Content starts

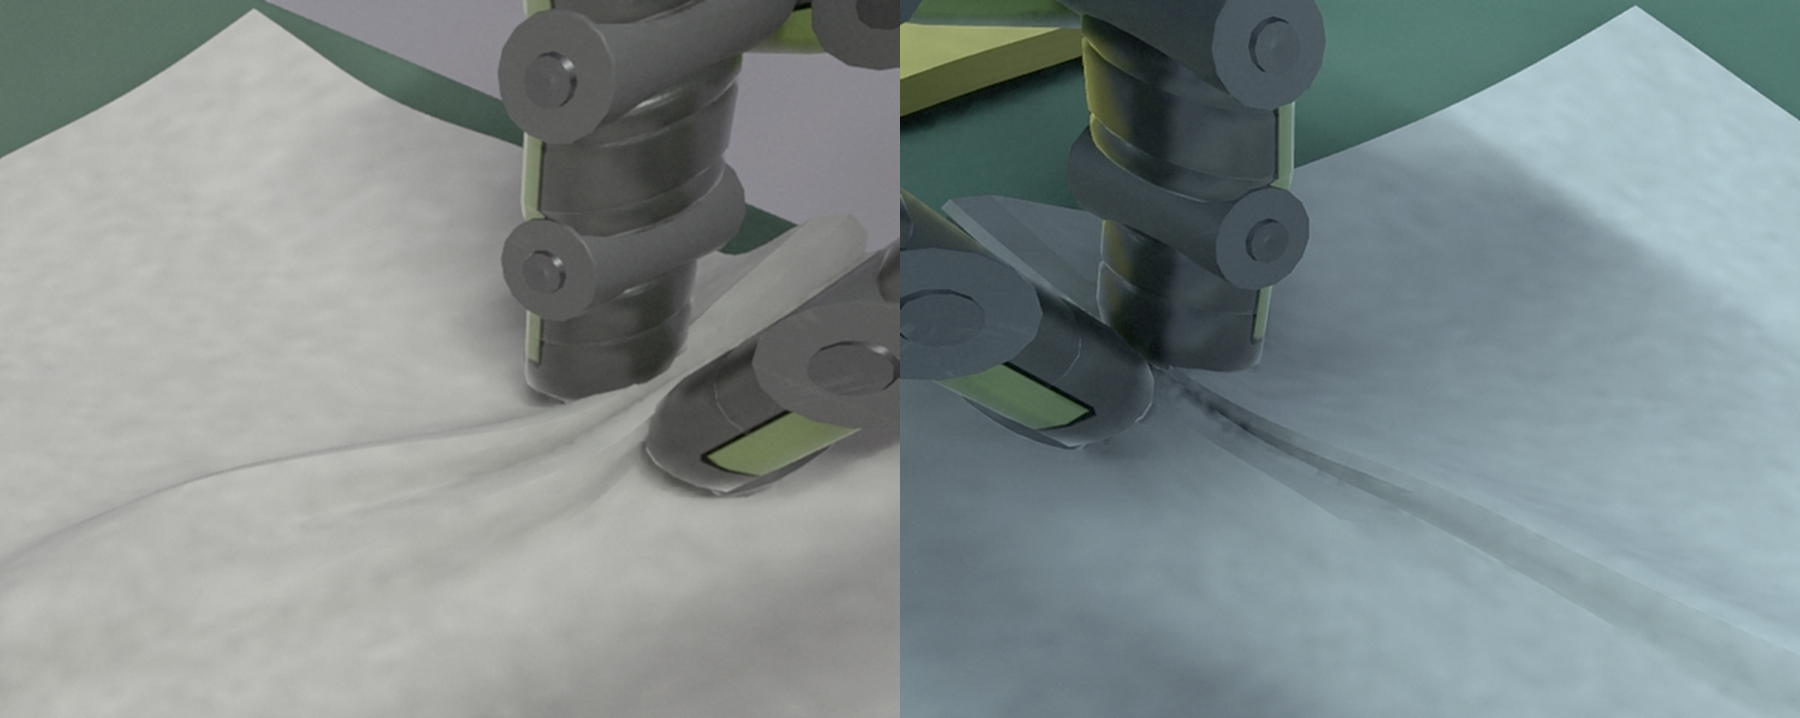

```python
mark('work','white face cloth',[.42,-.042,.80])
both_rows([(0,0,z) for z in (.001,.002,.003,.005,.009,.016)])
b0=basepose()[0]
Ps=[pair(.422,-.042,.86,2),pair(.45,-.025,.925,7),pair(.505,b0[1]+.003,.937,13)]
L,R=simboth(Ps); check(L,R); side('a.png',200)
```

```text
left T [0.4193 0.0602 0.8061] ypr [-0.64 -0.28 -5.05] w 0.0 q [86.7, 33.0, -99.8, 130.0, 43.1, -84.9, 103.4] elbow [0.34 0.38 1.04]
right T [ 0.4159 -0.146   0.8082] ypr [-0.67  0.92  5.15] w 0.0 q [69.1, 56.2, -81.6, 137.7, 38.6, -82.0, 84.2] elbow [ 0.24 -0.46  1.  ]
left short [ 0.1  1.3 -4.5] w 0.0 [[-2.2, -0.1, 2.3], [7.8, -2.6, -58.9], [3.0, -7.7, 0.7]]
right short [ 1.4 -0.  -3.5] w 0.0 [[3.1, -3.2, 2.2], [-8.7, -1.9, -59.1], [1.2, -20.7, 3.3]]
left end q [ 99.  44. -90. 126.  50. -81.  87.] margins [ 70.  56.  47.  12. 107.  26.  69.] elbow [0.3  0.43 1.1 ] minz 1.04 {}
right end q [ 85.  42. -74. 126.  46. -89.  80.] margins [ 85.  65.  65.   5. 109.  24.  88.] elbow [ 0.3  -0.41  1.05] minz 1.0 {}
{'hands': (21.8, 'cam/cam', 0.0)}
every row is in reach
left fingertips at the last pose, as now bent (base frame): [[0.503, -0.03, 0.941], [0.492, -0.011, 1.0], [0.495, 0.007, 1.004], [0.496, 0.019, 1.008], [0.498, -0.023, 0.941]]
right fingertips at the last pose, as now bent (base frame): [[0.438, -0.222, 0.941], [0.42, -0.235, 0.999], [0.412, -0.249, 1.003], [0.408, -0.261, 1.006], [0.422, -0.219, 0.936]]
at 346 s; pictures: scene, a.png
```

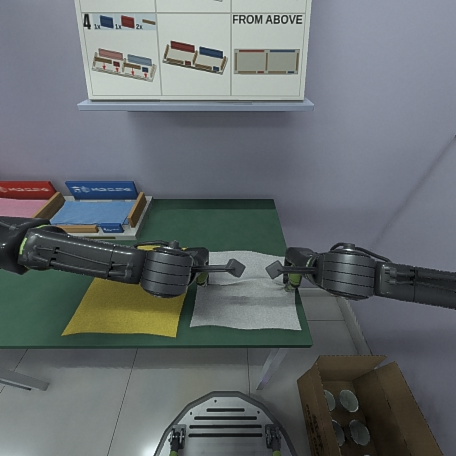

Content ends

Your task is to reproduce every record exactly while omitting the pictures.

```python
mark('work','white face cloth',[.42,-.042,.80])
both_rows([(0,0,z) for z in (.001,.002,.003,.005,.009,.016)])
b0=basepose()[0]
Ps=[pair(.422,-.042,.86,2),pair(.45,-.025,.925,7),pair(.505,b0[1]+.003,.937,13)]
L,R=simboth(Ps); check(L,R); side('a.png',200)
```

```text
left T [0.4193 0.0602 0.8061] ypr [-0.64 -0.28 -5.05] w 0.0 q [86.7, 33.0, -99.8, 130.0, 43.1, -84.9, 103.4] elbow [0.34 0.38 1.04]
right T [ 0.4159 -0.146   0.8082] ypr [-0.67  0.92  5.15] w 0.0 q [69.1, 56.2, -81.6, 137.7, 38.6, -82.0, 84.2] elbow [ 0.24 -0.46  1.  ]
left short [ 0.1  1.3 -4.5] w 0.0 [[-2.2, -0.1, 2.3], [7.8, -2.6, -58.9], [3.0, -7.7, 0.7]]
right short [ 1.4 -0.  -3.5] w 0.0 [[3.1, -3.2, 2.2], [-8.7, -1.9, -59.1], [1.2, -20.7, 3.3]]
left end q [ 99.  44. -90. 126.  50. -81.  87.] margins [ 70.  56.  47.  12. 107.  26.  69.] elbow [0.3  0.43 1.1 ] minz 1.04 {}
right end q [ 85.  42. -74. 126.  46. -89.  80.] margins [ 85.  65.  65.   5. 109.  24.  88.] elbow [ 0.3  -0.41  1.05] minz 1.0 {}
{'hands': (21.8, 'cam/cam', 0.0)}
every row is in reach
left fingertips at the last pose, as now bent (base frame): [[0.503, -0.03, 0.941], [0.492, -0.011, 1.0], [0.495, 0.007, 1.004], [0.496, 0.019, 1.008], [0.498, -0.023, 0.941]]
right fingertips at the last pose, as now bent (base frame): [[0.438, -0.222, 0.941], [0.42, -0.235, 0.999], [0.412, -0.249, 1.003], [0.408, -0.261, 1.006], [0.422, -0.219, 0.936]]
at 346 s; pictures: scene, a.png
```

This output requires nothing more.